A private matter
My friend and former co-worker Bill Steigerwald extolls the virtues of highway privatization in his column in today's Pittsburgh Tribune-Review. For the purposes of this discussion, I'll take Bill's word for it that highway privatization has worked as well as its advocates claim. I'll add that philosophically, I have no problem with privatization of government services, and I definitely think it's option we should consider.
I do, however, think it is wrong to believe that privatization is a panacea for all the problems that state, local and the federal governments face. Let's consider, for a moment, the logic behind privatization: Private firms are better able than governments to deliver public services because free market competition forces companies that want to survive and prosper to provide goods and services with maximum efficiency at the lowest cost. Government, on the other hand, faces no competition, and while elected officials are answerable to the public, the bureaucrats who administer government services are not, and they are often protected by work rules over which elected officials have limited control.
Now, let's look at the some of the flaws in that logic. First of all, private enterprises, like governments, are composed of human beings who make mistakes, who fail, and who do bad things deliberately. History of full of companies that have made disastrous mistakes. It's why companies go bankrupt. It's why they fail.
The problem is that the consequences of those mistakes can be deferred for years. Enron, for example, was playing games with its books long before anyone noticed.

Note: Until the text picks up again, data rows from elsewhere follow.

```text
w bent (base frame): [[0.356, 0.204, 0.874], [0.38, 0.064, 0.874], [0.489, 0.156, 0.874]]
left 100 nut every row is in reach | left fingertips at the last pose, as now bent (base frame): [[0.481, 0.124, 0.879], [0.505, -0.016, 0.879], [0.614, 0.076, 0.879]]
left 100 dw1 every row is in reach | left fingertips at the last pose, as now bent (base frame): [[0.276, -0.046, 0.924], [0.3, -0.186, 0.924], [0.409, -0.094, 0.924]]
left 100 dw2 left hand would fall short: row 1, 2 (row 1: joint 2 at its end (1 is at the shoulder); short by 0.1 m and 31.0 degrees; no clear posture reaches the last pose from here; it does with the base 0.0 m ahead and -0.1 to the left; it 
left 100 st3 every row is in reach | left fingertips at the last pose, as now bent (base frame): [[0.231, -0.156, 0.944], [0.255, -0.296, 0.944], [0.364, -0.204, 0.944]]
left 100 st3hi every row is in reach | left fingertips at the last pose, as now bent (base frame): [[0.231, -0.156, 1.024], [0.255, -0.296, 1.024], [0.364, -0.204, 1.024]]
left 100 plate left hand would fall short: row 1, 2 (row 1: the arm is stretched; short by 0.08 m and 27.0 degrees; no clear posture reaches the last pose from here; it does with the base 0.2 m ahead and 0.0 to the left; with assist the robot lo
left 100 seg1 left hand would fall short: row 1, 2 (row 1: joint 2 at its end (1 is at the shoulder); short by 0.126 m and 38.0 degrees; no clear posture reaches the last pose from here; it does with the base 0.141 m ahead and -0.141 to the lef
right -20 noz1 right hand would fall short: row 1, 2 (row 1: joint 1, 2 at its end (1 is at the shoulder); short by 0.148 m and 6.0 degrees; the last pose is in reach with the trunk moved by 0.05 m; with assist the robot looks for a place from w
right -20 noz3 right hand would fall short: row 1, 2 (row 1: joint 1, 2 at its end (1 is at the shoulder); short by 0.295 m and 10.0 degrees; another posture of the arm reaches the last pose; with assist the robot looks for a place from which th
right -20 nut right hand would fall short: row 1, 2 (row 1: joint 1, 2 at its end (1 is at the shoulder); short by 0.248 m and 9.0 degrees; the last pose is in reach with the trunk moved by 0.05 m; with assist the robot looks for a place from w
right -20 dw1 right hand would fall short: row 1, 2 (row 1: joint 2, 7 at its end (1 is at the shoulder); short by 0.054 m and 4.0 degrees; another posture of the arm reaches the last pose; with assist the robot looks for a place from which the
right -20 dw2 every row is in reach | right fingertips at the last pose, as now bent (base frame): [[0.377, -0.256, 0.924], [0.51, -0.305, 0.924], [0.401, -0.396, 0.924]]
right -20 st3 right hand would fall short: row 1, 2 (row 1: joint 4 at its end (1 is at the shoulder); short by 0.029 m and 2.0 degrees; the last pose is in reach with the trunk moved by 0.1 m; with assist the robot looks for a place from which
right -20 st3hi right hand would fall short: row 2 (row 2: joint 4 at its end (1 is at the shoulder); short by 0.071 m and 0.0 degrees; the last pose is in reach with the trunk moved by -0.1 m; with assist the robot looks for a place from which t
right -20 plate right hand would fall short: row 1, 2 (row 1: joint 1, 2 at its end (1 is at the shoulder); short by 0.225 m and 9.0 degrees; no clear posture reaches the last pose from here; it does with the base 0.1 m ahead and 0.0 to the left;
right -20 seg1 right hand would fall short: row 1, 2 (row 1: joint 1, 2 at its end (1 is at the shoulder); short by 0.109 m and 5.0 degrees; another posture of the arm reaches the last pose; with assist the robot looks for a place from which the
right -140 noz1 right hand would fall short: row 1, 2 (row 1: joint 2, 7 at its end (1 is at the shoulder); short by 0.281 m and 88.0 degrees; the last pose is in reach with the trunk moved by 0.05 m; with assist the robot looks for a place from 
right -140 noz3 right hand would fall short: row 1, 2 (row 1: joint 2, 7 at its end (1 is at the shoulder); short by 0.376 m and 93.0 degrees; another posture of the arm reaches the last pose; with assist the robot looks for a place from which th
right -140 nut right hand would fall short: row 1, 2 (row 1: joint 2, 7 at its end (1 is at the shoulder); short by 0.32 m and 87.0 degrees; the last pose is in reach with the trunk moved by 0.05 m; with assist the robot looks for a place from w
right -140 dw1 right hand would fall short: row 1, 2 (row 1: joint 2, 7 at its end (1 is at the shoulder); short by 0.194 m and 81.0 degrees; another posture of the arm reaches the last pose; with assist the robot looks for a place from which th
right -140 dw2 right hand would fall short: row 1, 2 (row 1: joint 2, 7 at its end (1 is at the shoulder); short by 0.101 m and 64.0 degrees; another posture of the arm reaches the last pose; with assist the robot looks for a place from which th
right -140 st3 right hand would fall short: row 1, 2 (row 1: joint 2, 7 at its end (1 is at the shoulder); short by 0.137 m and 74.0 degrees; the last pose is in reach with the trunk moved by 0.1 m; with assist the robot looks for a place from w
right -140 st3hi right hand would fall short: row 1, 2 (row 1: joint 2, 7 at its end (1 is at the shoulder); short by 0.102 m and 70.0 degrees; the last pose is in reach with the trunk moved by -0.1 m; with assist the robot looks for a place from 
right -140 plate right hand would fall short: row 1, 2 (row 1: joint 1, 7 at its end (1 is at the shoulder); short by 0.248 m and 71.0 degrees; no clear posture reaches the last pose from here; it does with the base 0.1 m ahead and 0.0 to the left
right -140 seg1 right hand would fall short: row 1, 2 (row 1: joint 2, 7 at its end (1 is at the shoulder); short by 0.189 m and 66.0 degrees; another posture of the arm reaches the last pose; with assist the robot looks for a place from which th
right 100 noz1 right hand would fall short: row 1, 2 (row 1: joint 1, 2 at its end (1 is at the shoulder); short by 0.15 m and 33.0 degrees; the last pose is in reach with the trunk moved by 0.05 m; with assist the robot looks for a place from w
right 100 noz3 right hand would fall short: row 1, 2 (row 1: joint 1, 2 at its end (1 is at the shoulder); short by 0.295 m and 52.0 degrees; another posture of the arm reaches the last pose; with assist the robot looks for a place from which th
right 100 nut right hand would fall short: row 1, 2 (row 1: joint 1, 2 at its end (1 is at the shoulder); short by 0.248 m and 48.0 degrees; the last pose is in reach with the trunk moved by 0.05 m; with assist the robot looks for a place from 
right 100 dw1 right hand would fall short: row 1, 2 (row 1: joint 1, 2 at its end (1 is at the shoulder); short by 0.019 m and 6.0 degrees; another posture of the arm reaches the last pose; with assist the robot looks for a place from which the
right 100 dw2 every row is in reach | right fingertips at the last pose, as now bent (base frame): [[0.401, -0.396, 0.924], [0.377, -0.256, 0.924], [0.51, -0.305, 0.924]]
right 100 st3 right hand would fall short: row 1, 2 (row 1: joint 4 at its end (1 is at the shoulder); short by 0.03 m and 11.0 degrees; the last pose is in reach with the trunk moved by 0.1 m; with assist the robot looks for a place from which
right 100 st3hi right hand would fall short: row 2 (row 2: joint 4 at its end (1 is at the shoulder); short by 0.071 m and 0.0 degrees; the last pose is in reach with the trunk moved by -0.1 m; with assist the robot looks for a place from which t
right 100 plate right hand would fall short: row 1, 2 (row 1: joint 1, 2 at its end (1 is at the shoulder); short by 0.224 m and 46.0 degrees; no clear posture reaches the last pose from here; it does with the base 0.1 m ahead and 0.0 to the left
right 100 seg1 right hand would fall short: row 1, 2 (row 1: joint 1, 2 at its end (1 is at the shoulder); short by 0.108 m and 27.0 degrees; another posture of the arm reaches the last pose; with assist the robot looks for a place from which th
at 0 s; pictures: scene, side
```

Even after business school students and a few enterprise reporters began to spot the cracks in the energy giant's foundations, Enron's failures continued to escape widespread public attention until the company was on the verge of collapse.
Second, the free market system doesn't really reward companies for providing excellent goods and services; it rewards them for being profitable. Companies can increase profits in any number of ways without improving customer satisfaction. They can produce cheap products. They can cut back on safety measures. They can employ off-the-books workers and not pay taxes on them. In some cases, these practices can catch up to them. But again, it may take years, and in the meantime, people may be hurt or die.
There's a dangerous corollary to the aforementioned idea: Companies can stay in business for years without being profitable as long as they can appear to be profitable. Enron is again a good example, but there are plenty of others. (If you want an example close to home, think Phar-Mor.) People invested in Enron, and continued to do business with the company, long after they should have, because on paper the company appeared to be thriving.
Third, social conditions that have hobbled governments in providing quality services are still going to exist no matter who provides them. I'm thinking here of education. The president can talk all he wants about the "soft bigotry of low expectations", but the bottom line is that academic achievement correlates strongly with family income: Students from wealthier families perform better in school than those from poor families. This doesn't mean poor people are stupid; it does mean that children of affluent families come to school with several advantages over their low-income peers. Some public and private schools have overcome the disadvantages posed by poverty, but those disadvantages are real and will not go away just because you give people vouchers for their kids to attend private schools. (And I happen to be in favor of school vouchers for low-income families.)
Finally, there is no guarantee that privatization will increase accountability. It may even dilute it. What you are doing by outsourcing services to private companies is adding another layer of bureaucracy between the constituents who receive those services, and the elected officials who are ultimately accountable to those constituents. And that extra layer is one that is not subject to many of the laws that require government business to be conducted in the public eye.
None of this is to say that we should not bother outsourcing government functions, and selling some government assets, to private concerns. But we have to consider that we might be trading one set of problems for another.